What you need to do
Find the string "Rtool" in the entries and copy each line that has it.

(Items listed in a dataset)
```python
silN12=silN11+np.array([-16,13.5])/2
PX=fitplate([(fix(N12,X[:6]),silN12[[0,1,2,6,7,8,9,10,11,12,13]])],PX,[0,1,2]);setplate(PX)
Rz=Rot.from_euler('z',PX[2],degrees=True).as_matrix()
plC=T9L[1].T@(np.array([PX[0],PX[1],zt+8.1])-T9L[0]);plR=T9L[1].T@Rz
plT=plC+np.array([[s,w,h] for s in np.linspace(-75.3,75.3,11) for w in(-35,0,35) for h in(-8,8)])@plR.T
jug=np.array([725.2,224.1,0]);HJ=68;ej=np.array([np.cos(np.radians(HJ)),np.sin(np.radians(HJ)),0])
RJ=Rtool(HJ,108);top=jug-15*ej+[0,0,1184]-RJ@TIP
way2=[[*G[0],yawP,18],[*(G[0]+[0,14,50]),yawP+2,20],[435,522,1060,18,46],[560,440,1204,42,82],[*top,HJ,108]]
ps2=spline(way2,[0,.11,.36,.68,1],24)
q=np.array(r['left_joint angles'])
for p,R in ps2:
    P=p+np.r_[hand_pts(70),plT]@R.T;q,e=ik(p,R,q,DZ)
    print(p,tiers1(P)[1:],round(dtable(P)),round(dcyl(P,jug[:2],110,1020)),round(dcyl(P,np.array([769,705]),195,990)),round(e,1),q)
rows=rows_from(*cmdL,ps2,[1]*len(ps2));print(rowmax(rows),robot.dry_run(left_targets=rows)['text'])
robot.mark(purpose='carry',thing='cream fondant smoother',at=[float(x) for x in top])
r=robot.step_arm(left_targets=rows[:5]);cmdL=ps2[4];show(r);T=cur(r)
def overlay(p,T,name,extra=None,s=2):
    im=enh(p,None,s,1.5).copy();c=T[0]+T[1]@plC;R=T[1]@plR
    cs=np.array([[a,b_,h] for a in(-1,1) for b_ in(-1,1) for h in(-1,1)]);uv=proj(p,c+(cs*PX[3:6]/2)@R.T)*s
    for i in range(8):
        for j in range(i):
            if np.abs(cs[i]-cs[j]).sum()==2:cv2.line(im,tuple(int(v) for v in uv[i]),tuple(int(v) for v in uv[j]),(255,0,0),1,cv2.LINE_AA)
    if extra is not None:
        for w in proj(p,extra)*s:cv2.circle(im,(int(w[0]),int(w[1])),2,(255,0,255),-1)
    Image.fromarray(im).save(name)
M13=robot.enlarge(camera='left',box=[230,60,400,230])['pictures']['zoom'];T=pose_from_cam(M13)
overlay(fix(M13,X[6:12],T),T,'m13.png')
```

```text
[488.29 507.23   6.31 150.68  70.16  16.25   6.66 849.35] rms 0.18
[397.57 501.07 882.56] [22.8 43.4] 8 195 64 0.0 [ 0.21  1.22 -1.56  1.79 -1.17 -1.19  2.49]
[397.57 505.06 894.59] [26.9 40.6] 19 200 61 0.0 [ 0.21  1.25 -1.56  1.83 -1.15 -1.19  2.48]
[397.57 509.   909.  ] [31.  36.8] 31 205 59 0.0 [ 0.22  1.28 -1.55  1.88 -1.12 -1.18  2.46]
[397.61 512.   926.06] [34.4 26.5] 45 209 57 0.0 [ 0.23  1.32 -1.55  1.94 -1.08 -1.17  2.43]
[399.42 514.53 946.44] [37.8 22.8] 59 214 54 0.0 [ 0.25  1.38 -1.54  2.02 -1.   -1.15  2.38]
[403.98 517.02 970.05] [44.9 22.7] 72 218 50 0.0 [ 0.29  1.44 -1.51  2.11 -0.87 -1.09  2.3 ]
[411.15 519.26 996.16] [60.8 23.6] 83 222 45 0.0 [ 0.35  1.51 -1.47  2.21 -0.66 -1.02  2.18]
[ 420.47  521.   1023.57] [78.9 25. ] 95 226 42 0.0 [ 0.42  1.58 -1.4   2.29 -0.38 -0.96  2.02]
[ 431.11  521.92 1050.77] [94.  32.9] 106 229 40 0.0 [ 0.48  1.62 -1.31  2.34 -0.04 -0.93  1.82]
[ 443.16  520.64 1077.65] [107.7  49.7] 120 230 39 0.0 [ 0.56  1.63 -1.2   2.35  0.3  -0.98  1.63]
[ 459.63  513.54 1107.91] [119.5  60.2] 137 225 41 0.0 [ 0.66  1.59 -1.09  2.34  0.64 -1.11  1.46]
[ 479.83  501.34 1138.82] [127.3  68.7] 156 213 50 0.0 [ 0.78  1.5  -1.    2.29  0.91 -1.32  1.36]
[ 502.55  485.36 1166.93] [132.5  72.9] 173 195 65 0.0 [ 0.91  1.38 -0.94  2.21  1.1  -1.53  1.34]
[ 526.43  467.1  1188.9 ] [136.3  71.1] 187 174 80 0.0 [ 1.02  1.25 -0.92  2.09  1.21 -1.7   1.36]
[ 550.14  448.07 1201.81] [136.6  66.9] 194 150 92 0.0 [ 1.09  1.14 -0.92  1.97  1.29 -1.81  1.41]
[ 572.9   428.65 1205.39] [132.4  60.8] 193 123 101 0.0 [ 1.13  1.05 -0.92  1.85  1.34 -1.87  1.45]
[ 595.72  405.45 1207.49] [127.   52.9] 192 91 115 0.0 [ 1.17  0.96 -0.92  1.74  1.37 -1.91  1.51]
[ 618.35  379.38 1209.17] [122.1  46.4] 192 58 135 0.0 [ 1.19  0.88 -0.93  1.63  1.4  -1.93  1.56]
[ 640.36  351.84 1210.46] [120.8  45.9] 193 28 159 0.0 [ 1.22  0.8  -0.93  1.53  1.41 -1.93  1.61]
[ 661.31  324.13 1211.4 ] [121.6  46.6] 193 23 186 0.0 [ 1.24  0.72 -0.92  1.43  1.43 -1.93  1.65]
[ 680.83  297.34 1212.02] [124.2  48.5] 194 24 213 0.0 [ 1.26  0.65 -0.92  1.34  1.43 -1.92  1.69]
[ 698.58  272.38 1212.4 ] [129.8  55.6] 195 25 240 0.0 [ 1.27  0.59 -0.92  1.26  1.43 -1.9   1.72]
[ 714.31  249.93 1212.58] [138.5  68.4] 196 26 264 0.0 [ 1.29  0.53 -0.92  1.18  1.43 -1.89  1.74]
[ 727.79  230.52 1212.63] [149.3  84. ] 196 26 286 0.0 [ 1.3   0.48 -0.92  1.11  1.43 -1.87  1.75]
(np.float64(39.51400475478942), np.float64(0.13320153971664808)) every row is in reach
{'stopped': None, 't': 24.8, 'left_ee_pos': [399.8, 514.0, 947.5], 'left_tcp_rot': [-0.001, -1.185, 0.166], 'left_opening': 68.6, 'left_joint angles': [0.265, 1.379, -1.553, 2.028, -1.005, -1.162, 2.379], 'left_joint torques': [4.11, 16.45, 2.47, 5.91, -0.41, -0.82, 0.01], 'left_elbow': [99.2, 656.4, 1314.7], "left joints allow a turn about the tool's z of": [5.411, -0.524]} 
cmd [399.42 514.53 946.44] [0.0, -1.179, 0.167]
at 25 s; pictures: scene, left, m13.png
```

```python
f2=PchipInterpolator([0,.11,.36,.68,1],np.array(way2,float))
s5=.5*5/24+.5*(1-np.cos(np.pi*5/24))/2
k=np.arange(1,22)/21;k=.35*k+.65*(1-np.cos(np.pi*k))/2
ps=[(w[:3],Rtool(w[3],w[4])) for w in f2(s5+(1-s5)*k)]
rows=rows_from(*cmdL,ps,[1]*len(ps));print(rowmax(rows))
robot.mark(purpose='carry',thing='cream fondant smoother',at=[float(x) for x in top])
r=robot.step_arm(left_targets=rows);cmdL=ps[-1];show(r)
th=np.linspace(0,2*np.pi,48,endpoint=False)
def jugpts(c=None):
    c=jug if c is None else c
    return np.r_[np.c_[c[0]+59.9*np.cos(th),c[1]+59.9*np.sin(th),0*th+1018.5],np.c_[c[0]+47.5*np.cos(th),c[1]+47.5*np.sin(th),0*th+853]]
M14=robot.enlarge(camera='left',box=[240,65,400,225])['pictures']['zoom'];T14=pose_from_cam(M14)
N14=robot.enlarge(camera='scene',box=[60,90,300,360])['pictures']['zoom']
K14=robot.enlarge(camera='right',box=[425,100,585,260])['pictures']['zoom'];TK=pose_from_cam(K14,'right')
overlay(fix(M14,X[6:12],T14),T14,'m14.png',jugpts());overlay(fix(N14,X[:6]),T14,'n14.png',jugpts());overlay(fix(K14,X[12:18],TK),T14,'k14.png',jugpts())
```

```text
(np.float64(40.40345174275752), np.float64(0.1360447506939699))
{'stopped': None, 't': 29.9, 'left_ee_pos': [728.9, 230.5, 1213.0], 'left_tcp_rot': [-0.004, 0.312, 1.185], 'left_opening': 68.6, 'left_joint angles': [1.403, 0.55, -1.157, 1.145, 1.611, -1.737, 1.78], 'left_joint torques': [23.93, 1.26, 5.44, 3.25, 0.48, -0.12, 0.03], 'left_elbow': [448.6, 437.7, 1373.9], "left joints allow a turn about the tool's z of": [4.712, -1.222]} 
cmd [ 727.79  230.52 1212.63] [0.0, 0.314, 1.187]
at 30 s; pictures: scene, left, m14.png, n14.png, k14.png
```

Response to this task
RJ=Rtool(HJ,108);top=jug-15*ej+[0,0,1184]-RJ@TIP
ps=[(w[:3],Rtool(w[3],w[4])) for w in f2(s5+(1-s5)*k)]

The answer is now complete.